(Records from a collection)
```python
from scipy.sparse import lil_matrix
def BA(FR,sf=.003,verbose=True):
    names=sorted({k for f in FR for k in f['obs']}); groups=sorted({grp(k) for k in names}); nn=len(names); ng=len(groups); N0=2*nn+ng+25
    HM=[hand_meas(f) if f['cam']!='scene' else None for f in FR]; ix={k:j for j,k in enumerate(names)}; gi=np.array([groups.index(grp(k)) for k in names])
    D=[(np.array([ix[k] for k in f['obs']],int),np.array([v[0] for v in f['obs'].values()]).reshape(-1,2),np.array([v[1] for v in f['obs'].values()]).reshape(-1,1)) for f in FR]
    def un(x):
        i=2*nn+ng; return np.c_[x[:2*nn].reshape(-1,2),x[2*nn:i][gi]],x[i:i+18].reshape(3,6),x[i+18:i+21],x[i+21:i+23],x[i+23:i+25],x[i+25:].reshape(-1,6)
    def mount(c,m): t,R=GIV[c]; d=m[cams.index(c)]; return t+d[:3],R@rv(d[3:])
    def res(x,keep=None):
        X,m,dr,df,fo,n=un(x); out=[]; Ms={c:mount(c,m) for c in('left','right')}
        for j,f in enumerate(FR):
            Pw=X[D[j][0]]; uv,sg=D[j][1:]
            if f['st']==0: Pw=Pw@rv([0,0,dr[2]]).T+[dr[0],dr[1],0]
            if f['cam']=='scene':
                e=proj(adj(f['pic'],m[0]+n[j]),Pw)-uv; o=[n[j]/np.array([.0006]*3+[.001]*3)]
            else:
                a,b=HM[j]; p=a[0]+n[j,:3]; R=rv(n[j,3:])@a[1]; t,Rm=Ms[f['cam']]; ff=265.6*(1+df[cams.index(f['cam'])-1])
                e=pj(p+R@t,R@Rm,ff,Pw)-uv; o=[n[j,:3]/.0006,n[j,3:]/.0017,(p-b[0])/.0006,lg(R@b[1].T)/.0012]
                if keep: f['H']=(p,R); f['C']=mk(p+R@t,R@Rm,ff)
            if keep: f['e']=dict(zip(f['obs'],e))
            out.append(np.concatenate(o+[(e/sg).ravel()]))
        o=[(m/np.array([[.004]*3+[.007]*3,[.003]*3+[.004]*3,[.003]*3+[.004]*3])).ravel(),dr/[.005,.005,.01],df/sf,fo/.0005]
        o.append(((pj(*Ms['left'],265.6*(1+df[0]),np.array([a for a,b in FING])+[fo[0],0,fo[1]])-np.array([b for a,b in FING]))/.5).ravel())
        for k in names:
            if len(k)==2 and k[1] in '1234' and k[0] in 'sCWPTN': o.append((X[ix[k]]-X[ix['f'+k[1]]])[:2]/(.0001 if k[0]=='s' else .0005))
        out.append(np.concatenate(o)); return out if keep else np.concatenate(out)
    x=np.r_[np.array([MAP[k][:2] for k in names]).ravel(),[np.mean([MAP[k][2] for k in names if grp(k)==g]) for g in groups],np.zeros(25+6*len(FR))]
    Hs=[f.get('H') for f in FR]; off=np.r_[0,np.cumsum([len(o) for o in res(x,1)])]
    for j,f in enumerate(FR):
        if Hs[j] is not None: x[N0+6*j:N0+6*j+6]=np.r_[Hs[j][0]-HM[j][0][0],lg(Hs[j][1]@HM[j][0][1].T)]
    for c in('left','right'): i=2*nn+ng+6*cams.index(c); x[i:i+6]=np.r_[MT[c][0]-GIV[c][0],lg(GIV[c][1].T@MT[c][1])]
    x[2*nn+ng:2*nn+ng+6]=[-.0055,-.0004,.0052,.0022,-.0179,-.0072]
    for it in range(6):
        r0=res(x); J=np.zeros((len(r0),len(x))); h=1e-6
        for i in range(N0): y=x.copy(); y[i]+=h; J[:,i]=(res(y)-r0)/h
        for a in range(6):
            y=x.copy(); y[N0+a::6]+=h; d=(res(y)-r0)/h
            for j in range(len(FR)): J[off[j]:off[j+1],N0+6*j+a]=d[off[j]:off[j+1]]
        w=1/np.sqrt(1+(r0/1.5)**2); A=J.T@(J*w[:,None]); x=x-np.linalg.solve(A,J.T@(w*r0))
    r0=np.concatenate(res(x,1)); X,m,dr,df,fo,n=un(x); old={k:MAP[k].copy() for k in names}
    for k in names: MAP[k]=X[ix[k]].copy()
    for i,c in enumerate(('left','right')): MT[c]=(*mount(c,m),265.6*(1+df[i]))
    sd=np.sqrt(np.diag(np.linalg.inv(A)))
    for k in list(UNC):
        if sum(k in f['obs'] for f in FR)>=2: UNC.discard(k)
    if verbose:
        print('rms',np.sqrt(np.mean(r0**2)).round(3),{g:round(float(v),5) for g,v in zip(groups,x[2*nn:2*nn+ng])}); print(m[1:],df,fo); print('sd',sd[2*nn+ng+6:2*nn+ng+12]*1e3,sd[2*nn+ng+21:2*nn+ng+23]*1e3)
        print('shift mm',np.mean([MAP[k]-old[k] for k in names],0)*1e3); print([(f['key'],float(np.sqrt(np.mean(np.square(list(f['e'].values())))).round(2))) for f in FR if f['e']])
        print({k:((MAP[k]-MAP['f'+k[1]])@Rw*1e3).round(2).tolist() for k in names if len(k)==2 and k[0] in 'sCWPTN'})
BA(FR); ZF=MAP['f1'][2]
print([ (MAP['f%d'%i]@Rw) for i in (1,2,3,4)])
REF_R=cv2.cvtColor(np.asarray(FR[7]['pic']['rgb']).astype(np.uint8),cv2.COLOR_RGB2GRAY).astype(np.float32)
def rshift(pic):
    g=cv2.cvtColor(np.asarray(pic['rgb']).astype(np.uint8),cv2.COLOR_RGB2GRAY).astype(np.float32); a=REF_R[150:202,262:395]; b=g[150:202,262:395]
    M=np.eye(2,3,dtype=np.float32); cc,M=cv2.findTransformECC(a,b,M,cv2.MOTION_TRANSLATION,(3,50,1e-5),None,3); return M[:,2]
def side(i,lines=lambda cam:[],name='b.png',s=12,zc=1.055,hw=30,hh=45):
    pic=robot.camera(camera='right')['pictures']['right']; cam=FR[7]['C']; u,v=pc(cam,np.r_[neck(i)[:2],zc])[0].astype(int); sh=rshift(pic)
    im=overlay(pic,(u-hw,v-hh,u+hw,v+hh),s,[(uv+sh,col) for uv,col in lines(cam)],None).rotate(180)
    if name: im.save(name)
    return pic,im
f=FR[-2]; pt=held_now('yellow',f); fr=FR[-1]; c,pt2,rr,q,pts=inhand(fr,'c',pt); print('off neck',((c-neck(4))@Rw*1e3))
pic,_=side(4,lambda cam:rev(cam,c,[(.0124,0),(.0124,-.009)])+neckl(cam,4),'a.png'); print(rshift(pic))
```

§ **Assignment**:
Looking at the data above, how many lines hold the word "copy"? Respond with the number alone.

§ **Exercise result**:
4